The SMSF Association is contemplating reallocating its resources from delivering specialist education to potentially assisting with the required bridging courses under the new education standards for financial advisers.

Speaking to selfmanagedsuper, SMSF Association chief executive John Maroney said the Financial Adviser Standards and Ethics Authority (FASEA) had made it clear it was compelled by law to focus on the basic education requirements before turning to specialist designations.

This could act as a disincentive for financial advisers to continue with specialist education over the next five years as they channel their energy towards fulfilling education requirements, including degree qualifications and bridging courses.

“That might take away their available time for study and their training and so you might have a drop-off of specialist education over the next five years while people do what is mandatory education,” Maroney said.

While the association is not a registered training organisation, it is contemplating designing its own bridging courses to meet FASEA’s requirements, which will then be delivered by a higher education provider.

“We would partner with a higher education provider or probably several of those to actually design, develop and deliver some of the bridging courses,” Maroney said.

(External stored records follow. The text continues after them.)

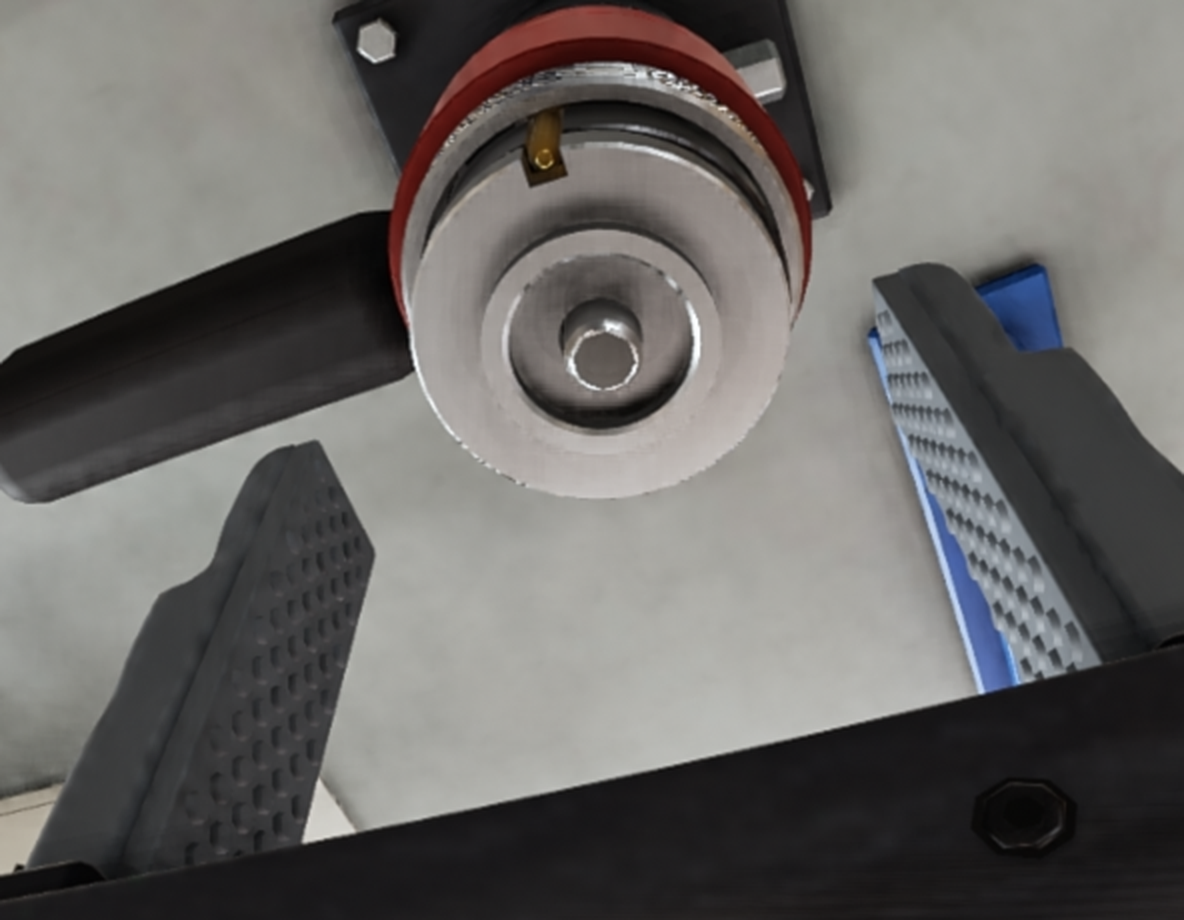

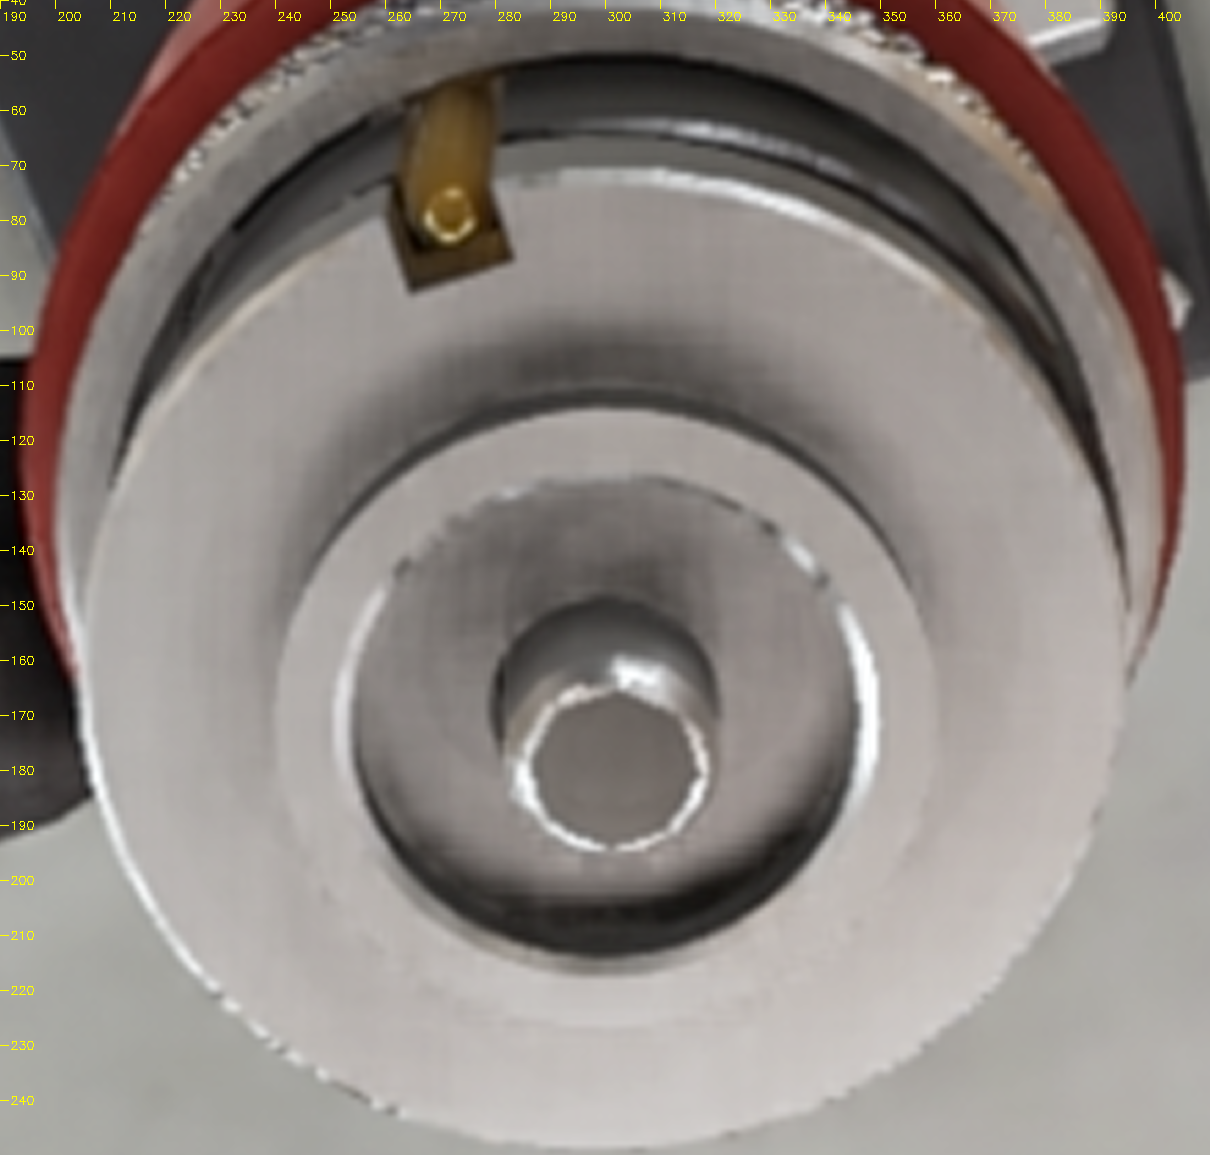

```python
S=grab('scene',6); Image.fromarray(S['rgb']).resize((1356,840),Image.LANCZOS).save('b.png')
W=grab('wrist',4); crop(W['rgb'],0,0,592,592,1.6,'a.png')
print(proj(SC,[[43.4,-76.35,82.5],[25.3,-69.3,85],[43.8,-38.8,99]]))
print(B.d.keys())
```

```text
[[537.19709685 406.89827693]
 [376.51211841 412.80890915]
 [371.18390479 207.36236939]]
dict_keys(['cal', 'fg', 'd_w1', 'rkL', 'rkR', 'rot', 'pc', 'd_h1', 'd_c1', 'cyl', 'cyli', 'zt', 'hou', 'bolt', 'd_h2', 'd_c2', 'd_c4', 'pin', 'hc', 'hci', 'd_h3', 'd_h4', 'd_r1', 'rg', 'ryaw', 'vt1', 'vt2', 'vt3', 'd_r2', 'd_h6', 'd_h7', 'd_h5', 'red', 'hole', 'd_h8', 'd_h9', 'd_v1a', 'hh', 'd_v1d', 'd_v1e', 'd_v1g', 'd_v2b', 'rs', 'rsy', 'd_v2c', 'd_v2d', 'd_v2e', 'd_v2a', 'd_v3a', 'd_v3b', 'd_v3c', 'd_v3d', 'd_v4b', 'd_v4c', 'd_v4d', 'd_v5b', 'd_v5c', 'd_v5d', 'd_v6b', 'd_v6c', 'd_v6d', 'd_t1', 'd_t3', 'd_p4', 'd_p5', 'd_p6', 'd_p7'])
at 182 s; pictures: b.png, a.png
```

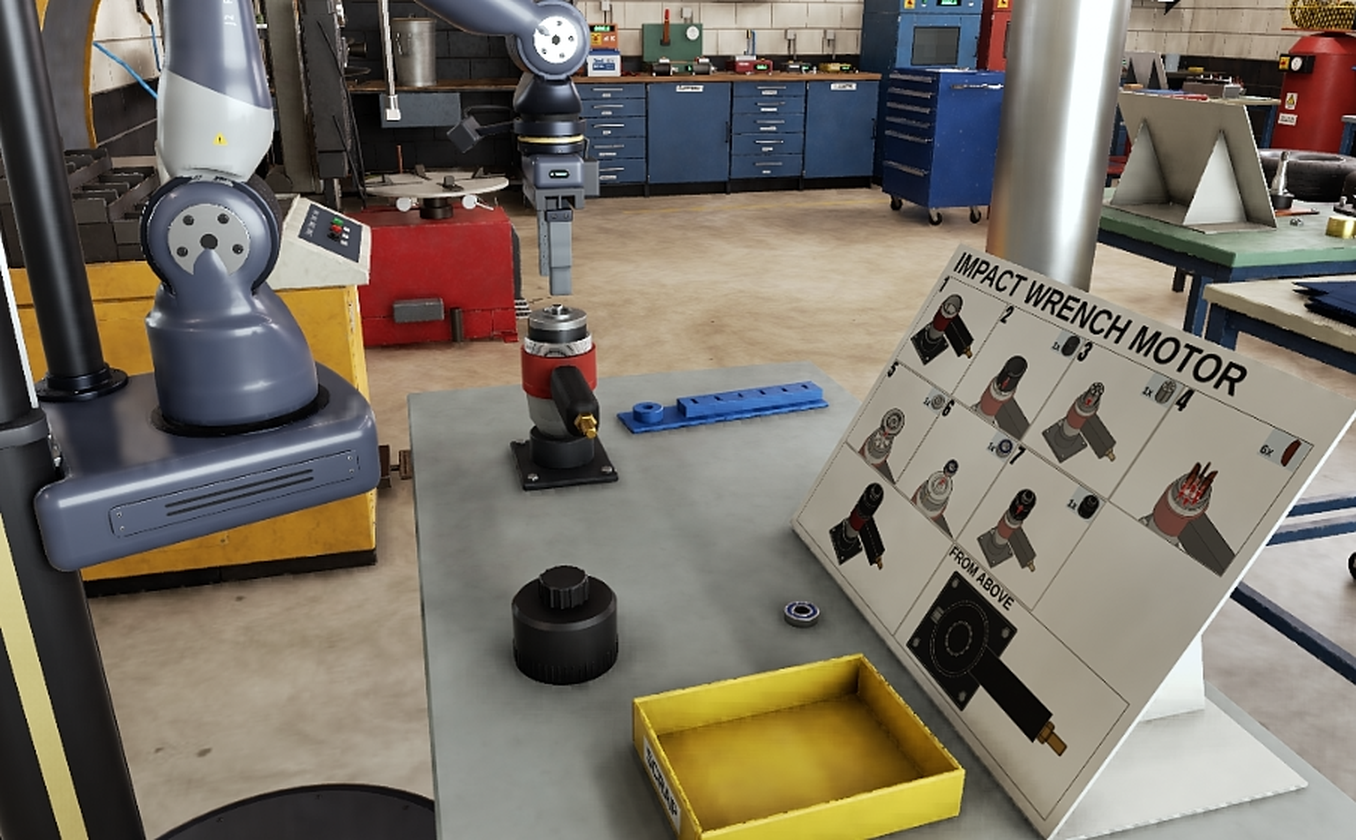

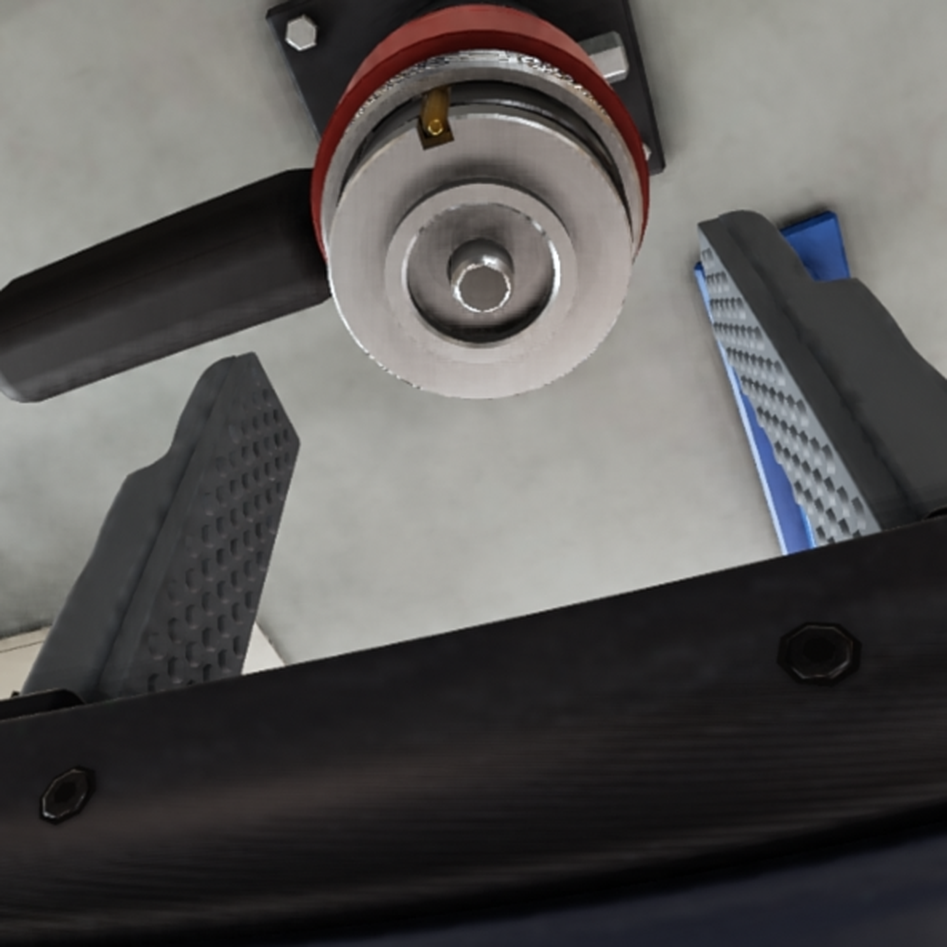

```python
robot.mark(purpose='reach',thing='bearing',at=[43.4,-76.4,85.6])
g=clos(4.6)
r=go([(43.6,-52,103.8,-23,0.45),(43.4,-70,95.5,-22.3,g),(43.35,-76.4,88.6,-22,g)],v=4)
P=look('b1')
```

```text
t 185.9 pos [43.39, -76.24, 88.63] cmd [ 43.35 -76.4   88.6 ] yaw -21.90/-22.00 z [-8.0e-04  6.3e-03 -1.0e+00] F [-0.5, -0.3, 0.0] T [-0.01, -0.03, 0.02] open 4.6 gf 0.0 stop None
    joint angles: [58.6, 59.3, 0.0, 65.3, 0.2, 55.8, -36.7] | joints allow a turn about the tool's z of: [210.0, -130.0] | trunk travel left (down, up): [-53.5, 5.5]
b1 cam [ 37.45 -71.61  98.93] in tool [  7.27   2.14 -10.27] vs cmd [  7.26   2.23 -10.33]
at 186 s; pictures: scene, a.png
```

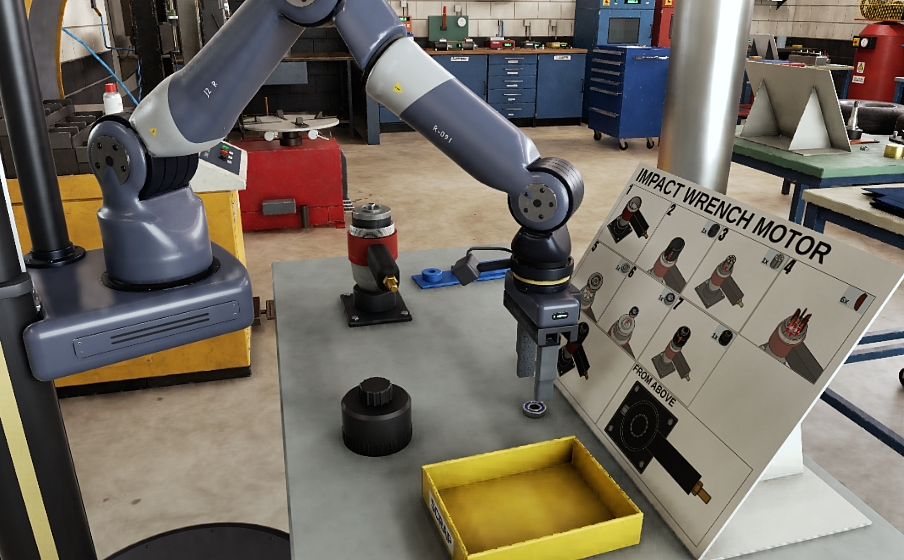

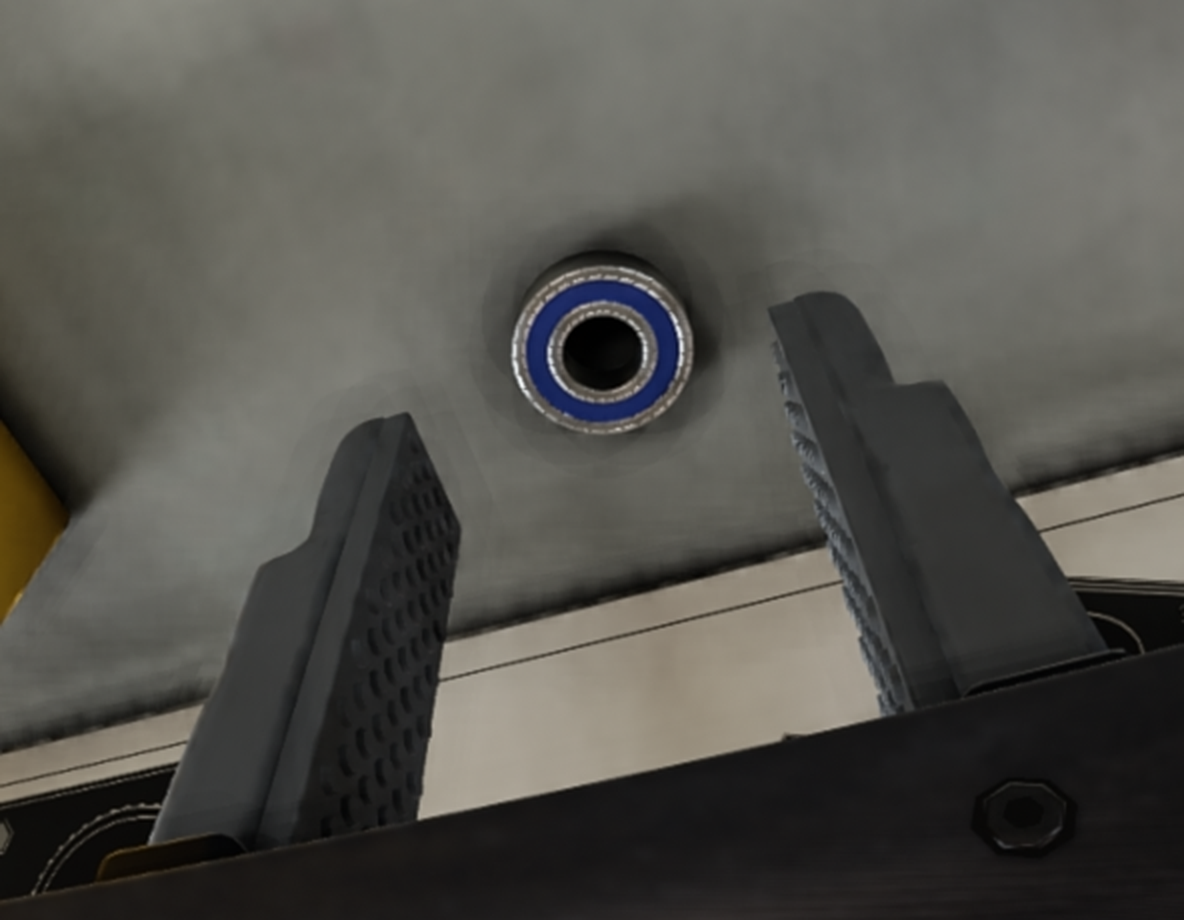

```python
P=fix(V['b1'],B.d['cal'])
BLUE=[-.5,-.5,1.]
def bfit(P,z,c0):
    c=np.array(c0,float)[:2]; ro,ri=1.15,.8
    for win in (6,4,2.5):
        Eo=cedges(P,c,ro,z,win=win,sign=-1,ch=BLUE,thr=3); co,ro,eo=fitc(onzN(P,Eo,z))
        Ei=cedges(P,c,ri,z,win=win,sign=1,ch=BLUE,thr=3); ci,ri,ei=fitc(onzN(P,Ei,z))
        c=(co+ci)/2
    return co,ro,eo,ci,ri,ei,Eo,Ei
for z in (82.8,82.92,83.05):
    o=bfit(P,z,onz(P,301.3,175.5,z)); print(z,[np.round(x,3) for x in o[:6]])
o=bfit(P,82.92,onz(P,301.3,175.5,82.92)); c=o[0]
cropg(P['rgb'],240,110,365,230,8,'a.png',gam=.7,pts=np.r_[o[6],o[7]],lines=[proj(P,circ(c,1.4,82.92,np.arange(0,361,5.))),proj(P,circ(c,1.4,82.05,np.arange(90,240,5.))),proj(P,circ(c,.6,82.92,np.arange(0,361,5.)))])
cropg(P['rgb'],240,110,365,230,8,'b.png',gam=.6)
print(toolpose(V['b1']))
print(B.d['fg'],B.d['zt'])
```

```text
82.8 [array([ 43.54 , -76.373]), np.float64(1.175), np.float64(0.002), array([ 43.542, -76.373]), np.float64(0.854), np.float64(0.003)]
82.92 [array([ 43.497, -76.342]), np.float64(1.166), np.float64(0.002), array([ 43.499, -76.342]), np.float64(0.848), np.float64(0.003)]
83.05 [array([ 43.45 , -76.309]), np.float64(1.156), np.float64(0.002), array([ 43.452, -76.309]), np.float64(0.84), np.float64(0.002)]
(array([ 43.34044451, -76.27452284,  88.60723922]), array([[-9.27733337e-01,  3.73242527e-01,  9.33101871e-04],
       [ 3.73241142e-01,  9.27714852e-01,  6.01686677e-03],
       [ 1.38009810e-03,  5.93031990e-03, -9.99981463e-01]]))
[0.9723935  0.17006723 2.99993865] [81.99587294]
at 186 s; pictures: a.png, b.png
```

“We did a survey at our national conference and I think we had about 80 per cent of our respondents saying they would look forward to using bridging courses that we developed or were involved in because they liked our education courses and they’d be more relevant, so we’d be able to include more case studies to do with SMSFs.”

He said the association could repurpose existing education material it has developed over the past five to 10 years for the bridging courses on its own or by partnering with education providers.

Meanwhile, the body will continue advocating the importance of specialist education, with Maroney saying he hoped FASEA will make some progress in the next year or two.

FASEA recently announced its chief executive, Deen Sanders, had stepped down after just eight months in the job, with Griffith Business School finance and financial planning professor Dr Mark Brimble assuming the role in the interim while FASEA searches for a replacement.

The authority said its focus and direction for the education standards for advisers would remain unchanged.